Competing Generators (Optional Layer)
Instead of always using the same key derivation, the challenge rotates through generator types based on day_of_year % num_generators:
Generator A: XorShift64Star chain (K iterations of PRNG)
Generator B: Compressed size of a specific byte sequence via 8Z codec logic
Generator C: Tour hash of a mini-TSP instance (10 cities, your solver)
Your decoder has all generators. An attacker who reverse-engineers one still can't handle the others. This is MDL selection applied to proof generation — which generator produces the "shortest proof" for today's parameters.
Software PUF Factory
From Personal Tool to Universal Product
8Z-Auth works for one person. But what if anyone could have their own?
A Software PUF Factory is a program that generates unique encoder/decoder pairs by randomizing the algorithm internals. The architecture is public (like a PUF chip design). Each instance is unique (like each manufactured chip). The generation seed is used once and discarded — exactly like manufacturing variation.
You run the factory program. It picks random:
• XorShift constants (bit-shift amounts, multiplier)
• params_to_bytes field ordering and type markers
• Hash chain depth and intermediate mixing steps
• DCC threshold values and iteration formula
• Generator selection schedule
It outputs two files: my_vault_encrypt + my_vault_decrypt.html. The factory program can be open source. Kerckhoffs's Principle is satisfied at the population level (everyone knows the architecture), but each instance is unclonable because the specific random choices are used once during generation and never stored.

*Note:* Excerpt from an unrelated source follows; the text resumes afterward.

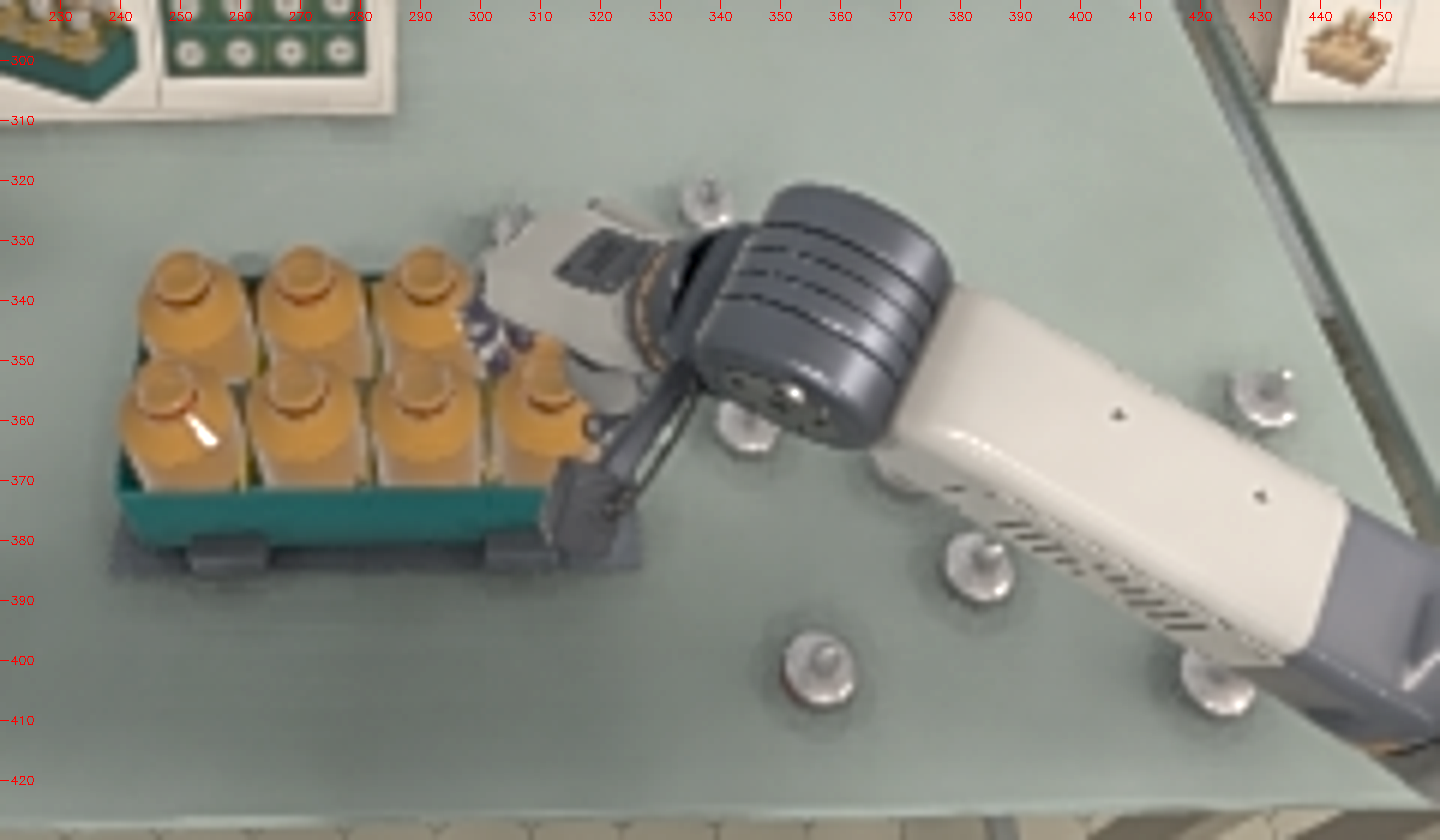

Hardware PUF: Public chip design + unique manufacturing variation = unclonable identity
Software PUF Factory: Public factory program + unique random generation seed = unclonable instance
Both satisfy Kerckhoffs's at the population level while providing per-instance uniqueness.
Prior Art & Novelty
Extensive research across NIST standards, RFCs (RFC 6287 OCRA, RFC 1994 CHAP), academic papers, security forums, and open-source projects (March 2026):
| Existing Concept | What It Does | What 8Z-Auth Adds |
|---|---|---|
| Challenge-Response | Standard crypto (HMAC-SHA1) with shared secrets | Custom algorithmic pipeline as identity factor |
| Hardware PUFs | Manufacturing variation as unclonable identity | Implementation variation as unclonable identity (Software PUF) |
| Proof of Work | Computational puzzles as access gates | Computation as identity (not just cost) |
| Adaptive MFA | ML risk scoring adjusts auth requirements | Deterministic DCC governance (protocol-internal, not ML) |
| SyncSeed (GitHub) | PRNG-based C-R with seed mutation | Competing generators + MDL selection + DCC adaptation |
| Password-based Encryption | Derive key from password | Key derived from password + custom algorithmic pipeline + time |
Software Unclonable Functions — nobody has proposed this concept
Competing proof generators under adaptive governance — no prior art
Authentication as compression (MDL identity) — no prior formulation
DCC-governed adaptive difficulty in auth protocols — no prior art
The intersection of PUF + challenge-response + proof-of-work + MDL identity + DCC governance is unoccupied.
Roadmap
bd_vault_encrypt.py (Python) + bd_vault_decoder.html (JS). AES-256-GCM + PBKDF2 + passphrase. No DCC, no competing generators. Just works.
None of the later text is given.